Фанни Бофорт, которая появилась в Нью-Йорке, когда ей исполнилось восемнадцать, после смерти своих родителей, завоевала его так же, как тридцать лет назад это сделала Эллен; только вместо того, чтобы отнестись к ней с недоверием и страхом, общество приняло ее на «ура». Она была хорошенькая, забавная и хорошо воспитанная — что еще можно было пожелать? Никто не обладал столь ограниченным умом, чтобы вытащить на свет полузабытые факты прошлого ее отца и ее происхождения. Только пожилые люди помнили такое незначительное событие в жизни Нью-Йорка, как банкротство ее отца, или то, что после смерти жены Бофорт по-тихому женился на небезызвестной Фанни Ринг и покинул страну с новой женой и маленькой дочкой, унаследовавшей ее красоту. Слышали, что он жил в Константинополе, потом в России; и дюжину лет спустя он гостеприимно развлекал американских путешественников в Буэнос-Айресе, где представлял огромное страховое агентство. Там он и его жена жили в полном достатке, там и скончались, и в один прекрасный день их осиротевшая дочь появилась в Нью-Йорке в доме невестки Мэй, миссис Джек Уэлланд, муж которой был назначен опекуном девушки. Из-за этого она сразу стала дальней родственницей детей Ньюланда Арчера, и никто не удивился, когда объявили об их с Далласом помолвке.

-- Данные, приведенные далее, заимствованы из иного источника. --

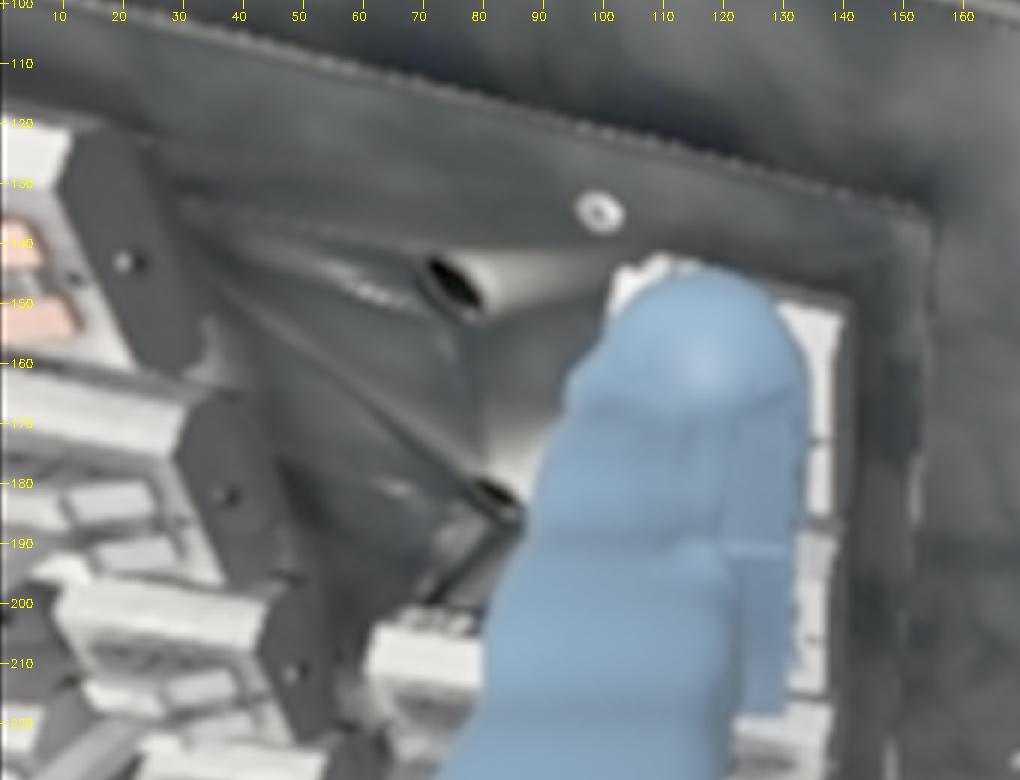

Ничто не могло показать яснее, какая пропасть пролегла между миром нынешним и прошлым. Люди теперь были слишком заняты — разными реформами и «движениями», разными культами и кумирами, — чтобы всерьез интересоваться делами соседей. И какое значение могло иметь чье-то прошлое, когда в гигантском калейдоскопе все песчинки-индивидуумы кружились в одной и той же плоскости?
Ньюланд Арчер, глядя в окно своего отеля на праздничную суету парижских улиц, чувствовал, что сердце его вновь бьется так, как в юности.
Много времени прошло с тех пор, как в последний раз сердце его билось в груди с подобным трепетом и силой, так, что кровь стучала в виски. Он подумал, чувствует ли то же самое его сын в присутствии Фанни Бофорт, и решил, что нет. «Может быть, оно бьется сильно, но не в таком сумасшедшем ритме», — подумал он, вспомнив, с какой сдержанностью молодой человек объявил о своей помолвке, никак не оценил, что семья не возражала.
«Разница состоит в том, что теперешняя молодежь ни секунды не сомневается, что она получит все, что пожелает, а мы ни секунды не сомневались, что не получим то, что нам хочется».
Шел второй день после их приезда в Париж, и весеннее солнце не отпускало Арчера от открытого окна, которое выходило на просторную Вандомскую площадь. Перед поездкой он поставил Далласу условие — практически единственное, — что его не заставят жить в одном из этих ужасных новых зданий.
— Ладно, я поселю тебя в каком-нибудь старомодном местечке — скажем в «Бристоле», — не задумываясь, с готовностью согласился Даллас, заставив отца онеметь от изумления, услышав, что дворец, который в течение столетия был резиденцией королей и императоров, ныне именуется просто «старомодным местечком», где останавливаются те, кто из-за местного исторического колорита готов мириться с некоторыми неудобствами.
В первые годы брака, пока еще длились его метания, Арчер довольно часто рисовал себе картину возвращения в Париж, но постепенно мечты его тускнели, и он привык представлять себе этот город только как фон, на котором протекала жизнь его любимой. Сидя в одиночестве в своей библиотеке, когда домашние уже спали, он вызывал в памяти залитые весенним солнцем каштановые аллеи, цветы и статуи в общественных садах, аромат сирени с цветочных тележек, великолепную реку, катившую свои воды под старинными мостами, толпы вольных студентов и художников, заполнявших парижские улицы, и даже просто парижский воздух, пахнувший свободой, искусством, молодостью и счастьем.